Rove latest casualty in Bush purge

April 21, 2006
by Geoff Elliott, Washington correspondent
The Australian

The shake-up in George W. Bush's White House is gathering momentum, with two high-profile personnel changes and more expected in the weeks and months ahead.

Karl Rove, the US President's political architect dubbed "Bush's Brain", has been stripped of a role developing policy to instead focus solely on his other role of political strategy, as Mr Bush tries to rescue his presidency.

And Mr Bush's loyal press secretary, Scott McClellan, has resigned, in another implicit acknowledgment from the White House team that the administration needs to get back on track to avoid a potential electoral sideswipe in November.

The congressional mid-term elections will be held in just under seven months and nervous Republicans have been privately urging changes at the White House as Mr Bush's approval ratings lag in the mid-30s, a record low for his presidency.

Recent polls have indicated that Americans rate the job Republicans are doing in Congress at similar levels.

More changes are afoot, with speculation centring on a cabinet shake-up expected to dump Secretary John Snow. One of Mr Bush's closest advisers, Dan Bartlett, indicated that the White House was in transition.

"Every person who works here, particularly in the White House, knows (that) when we walk through that gate right down from here, we do so as a privilege and at the request of the President," he told US television.

"That can change any day. We know that. Members of the cabinet know that. And we serve each day like it may be our last day and, if more change is necessary, changes will be made."

But some have described the makeover so far as more nip-and-tuck than facelift, since there are no signs that Mr Bush is in the mood to change the top personnel who have been key players in the Iraq War policy that has come to define and hobble his presidency - namely Vice-President Dick Cheney and Defence Secretary Donald Rumsfeld. The changes announced so far were sparked by the resignation last month of Mr Bush's chief of staff Andy Card, after five years on the job. He was replaced by another White House insider, Josh Bolten.

On his first official day on the job on Monday, Mr Bolten told senior White House staff that if any of them were considering going, now would be a good time so a new team could be in place well ahead of the November elections.

Mr McClellan, who has been something of a punching bag for the media in the past six months in the daily White House press briefings and who was considered by some Republican insiders to be much too defensive, decided to fall on his sword.
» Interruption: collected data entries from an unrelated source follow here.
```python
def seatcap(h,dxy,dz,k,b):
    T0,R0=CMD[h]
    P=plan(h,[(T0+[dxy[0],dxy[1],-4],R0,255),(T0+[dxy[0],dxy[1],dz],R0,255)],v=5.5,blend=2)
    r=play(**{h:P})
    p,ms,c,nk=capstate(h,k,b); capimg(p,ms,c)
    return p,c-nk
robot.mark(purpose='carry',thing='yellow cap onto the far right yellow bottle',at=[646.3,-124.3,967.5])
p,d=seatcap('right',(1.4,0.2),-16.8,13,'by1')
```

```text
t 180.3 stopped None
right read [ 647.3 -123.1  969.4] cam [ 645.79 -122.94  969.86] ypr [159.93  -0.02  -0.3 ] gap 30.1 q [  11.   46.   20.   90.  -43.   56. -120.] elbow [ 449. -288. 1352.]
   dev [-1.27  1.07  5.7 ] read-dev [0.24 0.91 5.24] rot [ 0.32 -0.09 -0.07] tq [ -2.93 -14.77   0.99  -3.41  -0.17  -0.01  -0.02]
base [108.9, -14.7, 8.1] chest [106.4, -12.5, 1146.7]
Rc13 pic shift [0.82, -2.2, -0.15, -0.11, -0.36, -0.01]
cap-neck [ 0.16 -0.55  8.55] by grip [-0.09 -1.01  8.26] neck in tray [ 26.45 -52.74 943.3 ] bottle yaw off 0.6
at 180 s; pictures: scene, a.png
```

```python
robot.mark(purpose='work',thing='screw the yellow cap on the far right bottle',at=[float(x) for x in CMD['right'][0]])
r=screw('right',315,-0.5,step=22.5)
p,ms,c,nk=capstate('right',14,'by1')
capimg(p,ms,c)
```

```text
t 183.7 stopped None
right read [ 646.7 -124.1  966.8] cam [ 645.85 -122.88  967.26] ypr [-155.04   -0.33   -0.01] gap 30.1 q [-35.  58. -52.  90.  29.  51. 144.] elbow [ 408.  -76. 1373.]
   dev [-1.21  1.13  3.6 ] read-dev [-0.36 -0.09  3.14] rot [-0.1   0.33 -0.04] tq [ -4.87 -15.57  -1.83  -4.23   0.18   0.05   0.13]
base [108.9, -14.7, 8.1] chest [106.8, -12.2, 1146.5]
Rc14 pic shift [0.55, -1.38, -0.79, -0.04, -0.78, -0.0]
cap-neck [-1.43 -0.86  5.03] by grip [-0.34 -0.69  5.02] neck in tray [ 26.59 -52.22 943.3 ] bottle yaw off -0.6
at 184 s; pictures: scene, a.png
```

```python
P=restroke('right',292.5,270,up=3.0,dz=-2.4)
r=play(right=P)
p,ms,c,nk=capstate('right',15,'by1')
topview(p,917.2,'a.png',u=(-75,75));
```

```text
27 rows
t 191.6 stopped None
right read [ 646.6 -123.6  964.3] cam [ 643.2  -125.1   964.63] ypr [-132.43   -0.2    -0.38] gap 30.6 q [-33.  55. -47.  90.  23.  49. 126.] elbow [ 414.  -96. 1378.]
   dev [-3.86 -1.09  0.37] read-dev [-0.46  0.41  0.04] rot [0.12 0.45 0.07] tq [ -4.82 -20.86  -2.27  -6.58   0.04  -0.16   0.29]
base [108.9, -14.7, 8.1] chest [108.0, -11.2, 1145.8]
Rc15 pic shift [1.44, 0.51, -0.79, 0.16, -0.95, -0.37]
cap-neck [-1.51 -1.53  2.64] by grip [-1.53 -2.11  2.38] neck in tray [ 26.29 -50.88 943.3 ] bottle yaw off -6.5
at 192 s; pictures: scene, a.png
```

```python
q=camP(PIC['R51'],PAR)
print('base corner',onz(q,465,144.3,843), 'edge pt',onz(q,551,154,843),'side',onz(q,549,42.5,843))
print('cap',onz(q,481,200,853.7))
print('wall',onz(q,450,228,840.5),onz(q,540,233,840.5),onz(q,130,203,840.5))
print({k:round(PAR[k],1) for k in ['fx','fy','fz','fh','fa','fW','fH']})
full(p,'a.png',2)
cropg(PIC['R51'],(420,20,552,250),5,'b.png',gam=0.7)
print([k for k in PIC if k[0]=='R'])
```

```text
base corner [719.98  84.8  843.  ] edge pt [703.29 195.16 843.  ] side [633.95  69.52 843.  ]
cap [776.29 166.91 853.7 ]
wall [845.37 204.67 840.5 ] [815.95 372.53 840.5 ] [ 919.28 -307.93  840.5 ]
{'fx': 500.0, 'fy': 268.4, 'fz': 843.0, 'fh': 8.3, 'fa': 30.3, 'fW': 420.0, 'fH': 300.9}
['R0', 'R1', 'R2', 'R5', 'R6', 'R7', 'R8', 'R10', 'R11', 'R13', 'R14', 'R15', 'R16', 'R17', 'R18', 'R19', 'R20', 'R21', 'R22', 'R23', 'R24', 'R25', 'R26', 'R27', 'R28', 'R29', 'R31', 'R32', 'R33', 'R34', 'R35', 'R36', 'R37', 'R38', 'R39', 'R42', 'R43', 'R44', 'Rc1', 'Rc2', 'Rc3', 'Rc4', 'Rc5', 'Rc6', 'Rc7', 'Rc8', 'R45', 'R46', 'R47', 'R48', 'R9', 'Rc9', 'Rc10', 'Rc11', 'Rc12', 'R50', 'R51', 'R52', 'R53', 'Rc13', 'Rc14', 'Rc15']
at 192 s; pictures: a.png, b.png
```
Mr Rove remains close to Mr Bush, but the decision to strip him of a role in policy-making is an acknowledgment that his undoubted political skills will be needed at their fullest to help steer the party through to the November polls.

However it also comes amid an investigation into Mr Rove's role in the leaking of the name of CIA agent Valerie Plame, whose husband Joseph Wilson had been critical of the Bush administration's use of intelligence to build the case for war in Iraq.

Democrats seized on Mr Rove's "demotion". Party chairman Howard Dean said Mr Rove has a hand in "nearly every scandal that has consumed the Bush White House".

"But a demotion is not enough," he said. "From the collapse of the President's scheme to privatise social security (America's pension system) to Rove's involvement in the outing of a covert CIA agent's identity while he still holds a security clearance, the President has abundant reason to fire Karl Rove.

"The Bush White House is merely engaging in window dressing."

Mr Rove will remain as one of three deputies to Mr Bolten.

His policy role, acquired after guiding Mr Bush's 2004 re-election, will be taken over by Joel Kaplan, the former deputy to Mr Bolten in his previous role as budget chief in the White House.